MCNPX-PoliMi for the Simulation of the Neutron and Gamma Ray Emissions from Nuclear Fission

Year
2012
Author(s)
M. Flaska - University of Michigan
A. Enqvist - University of Michigan
Shaun D. Clarke - University of Michigan, Ann Arbor
E. Padovani - Polytechnic of Milan
Sara A. Pozzi - University of Michigan
W. Walsh - University of Michigan
E. Miller - University of Michigan
B. Wieger - University of Michigan
S. Naeem - University of Michigan
N. Puppato - University of Michigan
P. Peerani - Joint Research Centre, Ispra, Italy
Abstract
In the past few years, efforts for the development of new measurement systems in the area of nuclear nonproliferation and homeland security have increased substantially. Monte Carlo is one of the methods of choice for the analysis of data from existing systems and for the design of new measurement systems; it allows for accurate description of geometries, event-by-event detection procedures, and particle interactions by detailed representation of the appropriate physical processes. This paper describes the use of the Monte Carlo code MCNPX-PoliMi ver 2.0 for nuclear nonproliferation applications, with particular emphasis on the simulation of nuclear fission.
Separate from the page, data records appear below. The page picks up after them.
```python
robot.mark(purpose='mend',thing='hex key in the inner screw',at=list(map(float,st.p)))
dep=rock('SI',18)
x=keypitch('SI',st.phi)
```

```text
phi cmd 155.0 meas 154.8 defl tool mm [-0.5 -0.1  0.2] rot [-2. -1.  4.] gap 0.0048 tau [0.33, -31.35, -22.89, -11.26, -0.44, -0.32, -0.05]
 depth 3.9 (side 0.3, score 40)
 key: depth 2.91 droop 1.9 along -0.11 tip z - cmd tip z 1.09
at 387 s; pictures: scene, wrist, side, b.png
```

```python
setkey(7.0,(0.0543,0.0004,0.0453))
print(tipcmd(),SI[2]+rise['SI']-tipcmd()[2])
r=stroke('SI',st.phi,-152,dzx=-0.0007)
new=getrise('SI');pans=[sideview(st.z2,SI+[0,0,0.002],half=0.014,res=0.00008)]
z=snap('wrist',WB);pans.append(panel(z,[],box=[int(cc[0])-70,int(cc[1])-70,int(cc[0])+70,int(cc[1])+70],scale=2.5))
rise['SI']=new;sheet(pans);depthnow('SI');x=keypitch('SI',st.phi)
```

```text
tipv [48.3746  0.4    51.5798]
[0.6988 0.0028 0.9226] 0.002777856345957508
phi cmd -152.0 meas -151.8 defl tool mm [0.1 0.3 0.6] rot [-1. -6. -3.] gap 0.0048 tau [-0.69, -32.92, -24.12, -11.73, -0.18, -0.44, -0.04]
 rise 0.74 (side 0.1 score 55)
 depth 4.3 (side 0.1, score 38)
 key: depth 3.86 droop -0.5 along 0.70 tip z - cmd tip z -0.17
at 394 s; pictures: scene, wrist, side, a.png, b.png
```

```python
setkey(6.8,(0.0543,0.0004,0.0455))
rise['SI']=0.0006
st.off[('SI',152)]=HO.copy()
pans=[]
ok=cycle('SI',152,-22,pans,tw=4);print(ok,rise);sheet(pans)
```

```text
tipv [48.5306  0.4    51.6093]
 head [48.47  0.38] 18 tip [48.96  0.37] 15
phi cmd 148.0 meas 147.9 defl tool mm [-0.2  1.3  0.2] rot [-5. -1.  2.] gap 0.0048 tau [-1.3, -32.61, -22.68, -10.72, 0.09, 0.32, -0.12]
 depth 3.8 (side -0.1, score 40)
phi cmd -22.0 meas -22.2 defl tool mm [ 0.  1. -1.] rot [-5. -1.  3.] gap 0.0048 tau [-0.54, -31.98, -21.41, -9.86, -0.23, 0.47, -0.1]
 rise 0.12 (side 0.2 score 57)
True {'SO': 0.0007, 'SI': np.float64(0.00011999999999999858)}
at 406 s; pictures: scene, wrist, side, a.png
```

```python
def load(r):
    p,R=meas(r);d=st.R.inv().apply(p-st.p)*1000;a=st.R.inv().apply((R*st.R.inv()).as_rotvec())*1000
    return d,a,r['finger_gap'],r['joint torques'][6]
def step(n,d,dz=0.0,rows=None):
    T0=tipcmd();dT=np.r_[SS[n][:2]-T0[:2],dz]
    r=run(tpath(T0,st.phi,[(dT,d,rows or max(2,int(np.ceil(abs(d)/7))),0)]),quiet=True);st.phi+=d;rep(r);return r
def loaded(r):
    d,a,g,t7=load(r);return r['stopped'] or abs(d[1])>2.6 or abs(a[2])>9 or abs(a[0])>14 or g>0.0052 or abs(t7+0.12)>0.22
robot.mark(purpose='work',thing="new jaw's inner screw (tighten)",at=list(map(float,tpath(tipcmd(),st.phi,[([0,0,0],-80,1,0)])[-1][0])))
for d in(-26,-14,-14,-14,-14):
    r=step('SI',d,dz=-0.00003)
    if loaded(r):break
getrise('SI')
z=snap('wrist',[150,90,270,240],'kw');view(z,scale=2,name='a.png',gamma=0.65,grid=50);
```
In fact, of all possible neutron-nucleus interactions, fission is the most representative of special nuclear material, i.e., U-235 and Pu-239, the material of interest in nuclear nonproliferation applications. MCNPX-PoliMi ver 2.0 is based on MCNPX ver. 2.7.0 and is the new release that has evolved from MCNP-PoliMi, which was released from the Radiation Safety Shielding Information Center (RSSIC) at Oak Ridge National Laboratory in 2003. In April, 2012, MCNPX-PoliMi ver. 2.0 was released through RSICC as a patch to MCNPX ver. 2.7.0 and as an executable. In the paper, simulation results for scenarios of interest are discussed and, where possible, comparisons with experimental data are made.